Post-Disaster Restoration of Drinking Water Distribution Networks

Abstract

Drinking Water Distribution Network (DWDN) vulnerability to disasters yields ever threatening consequences to society. Earthquakes are shown to have devastating effects on these networks, causing multiple pipe breaks and leaks to occur simultaneously. This results in a lack of pressure and unavailability of water for extended time periods. Increasing the resilience of a DWDN by efficient restoration is therefore desired. To restore broken pipes, isolation is required, where isolation valves are installed in the network to allow for this. Closing the valves and replacing the pipes are physical tasks to be executed by workforces.
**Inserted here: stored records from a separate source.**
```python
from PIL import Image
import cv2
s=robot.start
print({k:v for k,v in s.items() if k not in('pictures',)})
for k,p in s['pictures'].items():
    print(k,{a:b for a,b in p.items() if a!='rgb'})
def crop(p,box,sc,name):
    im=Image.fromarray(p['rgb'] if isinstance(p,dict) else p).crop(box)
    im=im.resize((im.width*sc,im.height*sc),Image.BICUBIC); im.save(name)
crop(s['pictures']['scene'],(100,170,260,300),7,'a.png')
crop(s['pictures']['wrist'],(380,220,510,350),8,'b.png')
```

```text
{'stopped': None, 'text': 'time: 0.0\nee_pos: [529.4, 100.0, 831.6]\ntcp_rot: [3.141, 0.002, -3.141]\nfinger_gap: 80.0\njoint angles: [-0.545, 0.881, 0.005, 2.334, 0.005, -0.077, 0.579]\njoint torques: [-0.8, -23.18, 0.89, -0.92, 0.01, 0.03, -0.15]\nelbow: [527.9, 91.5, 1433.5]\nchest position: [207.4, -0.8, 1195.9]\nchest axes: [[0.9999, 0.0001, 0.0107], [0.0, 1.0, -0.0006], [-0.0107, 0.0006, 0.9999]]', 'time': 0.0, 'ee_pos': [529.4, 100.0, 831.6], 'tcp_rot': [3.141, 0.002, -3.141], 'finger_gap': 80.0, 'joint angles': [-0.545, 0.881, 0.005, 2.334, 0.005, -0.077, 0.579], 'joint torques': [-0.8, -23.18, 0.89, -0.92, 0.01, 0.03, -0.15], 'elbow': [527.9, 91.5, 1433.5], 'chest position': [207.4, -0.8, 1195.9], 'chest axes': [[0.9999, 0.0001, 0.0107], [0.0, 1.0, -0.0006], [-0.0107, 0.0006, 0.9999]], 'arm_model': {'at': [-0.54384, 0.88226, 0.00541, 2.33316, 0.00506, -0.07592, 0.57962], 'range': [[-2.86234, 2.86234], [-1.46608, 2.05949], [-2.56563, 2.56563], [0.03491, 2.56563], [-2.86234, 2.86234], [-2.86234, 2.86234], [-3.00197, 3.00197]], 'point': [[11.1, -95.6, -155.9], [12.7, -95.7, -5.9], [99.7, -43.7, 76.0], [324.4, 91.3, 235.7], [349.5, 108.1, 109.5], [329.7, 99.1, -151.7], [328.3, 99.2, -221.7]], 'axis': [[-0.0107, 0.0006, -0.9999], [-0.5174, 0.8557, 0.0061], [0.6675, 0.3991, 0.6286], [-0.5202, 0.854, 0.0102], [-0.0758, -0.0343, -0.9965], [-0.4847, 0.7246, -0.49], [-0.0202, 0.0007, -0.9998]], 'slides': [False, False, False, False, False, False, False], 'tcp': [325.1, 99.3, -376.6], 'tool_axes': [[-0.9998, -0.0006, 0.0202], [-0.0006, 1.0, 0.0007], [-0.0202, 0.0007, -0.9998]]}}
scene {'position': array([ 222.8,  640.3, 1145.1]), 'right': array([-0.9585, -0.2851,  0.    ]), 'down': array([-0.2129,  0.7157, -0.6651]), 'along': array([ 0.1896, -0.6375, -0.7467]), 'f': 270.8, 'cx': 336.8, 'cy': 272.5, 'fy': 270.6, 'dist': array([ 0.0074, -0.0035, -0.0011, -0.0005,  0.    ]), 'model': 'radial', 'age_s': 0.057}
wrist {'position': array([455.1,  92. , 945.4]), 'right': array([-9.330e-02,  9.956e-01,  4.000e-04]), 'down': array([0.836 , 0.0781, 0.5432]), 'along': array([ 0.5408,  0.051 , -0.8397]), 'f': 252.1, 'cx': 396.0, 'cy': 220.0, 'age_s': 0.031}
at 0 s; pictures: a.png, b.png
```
Moreover, as not every pipe has isolation valves on both sides, isolating a single pipe often results in the isolation of a large segment of the network. The locations of these valves and the scheduling of the restoration tasks are therefore crucial for the restoration process. This thesis aims to enhance DWDN resilience by considering the combined optimization of Restoration Task Scheduling (RTS) and Isolation Valve Placement (IVP). Four hydraulic objectives are proposed to quantify resilience. The objective values corresponding to restoration schedules are obtained by simulation of the restoration process using Pressure-Driven Modeling (PDM). From three candidate methods, the priority rule-based scheduling heuristic is identified to be most suited for combined optimization. A novel Genetic Algorithm (GA) application is proposed to optimize IVP while including the priority rule-based heuristic for RTS. The genetic information of the individual used in the GA represents a valve layout. The valve layout is applied to a DWDN model, which in turn is subdued to five disaster scenarios. The heuristic provides restoration schedules for all scenarios, where the resulting objective values are averaged to compute the fitness of the individual. The method is shown to be able to generate valve layouts for any number of valves. Comparing these layouts to known strategic IVP methods leads to significant improvement in resilience, or can alternatively be used to decrease the number of valves while maintaining performance. Moreover, the method allows for analysis of critical valves coupled to the network properties, pipe failure probability, and pipe diameters. Lastly, by applying single-objective optimization, it elucidates the trade-offs between the objectives.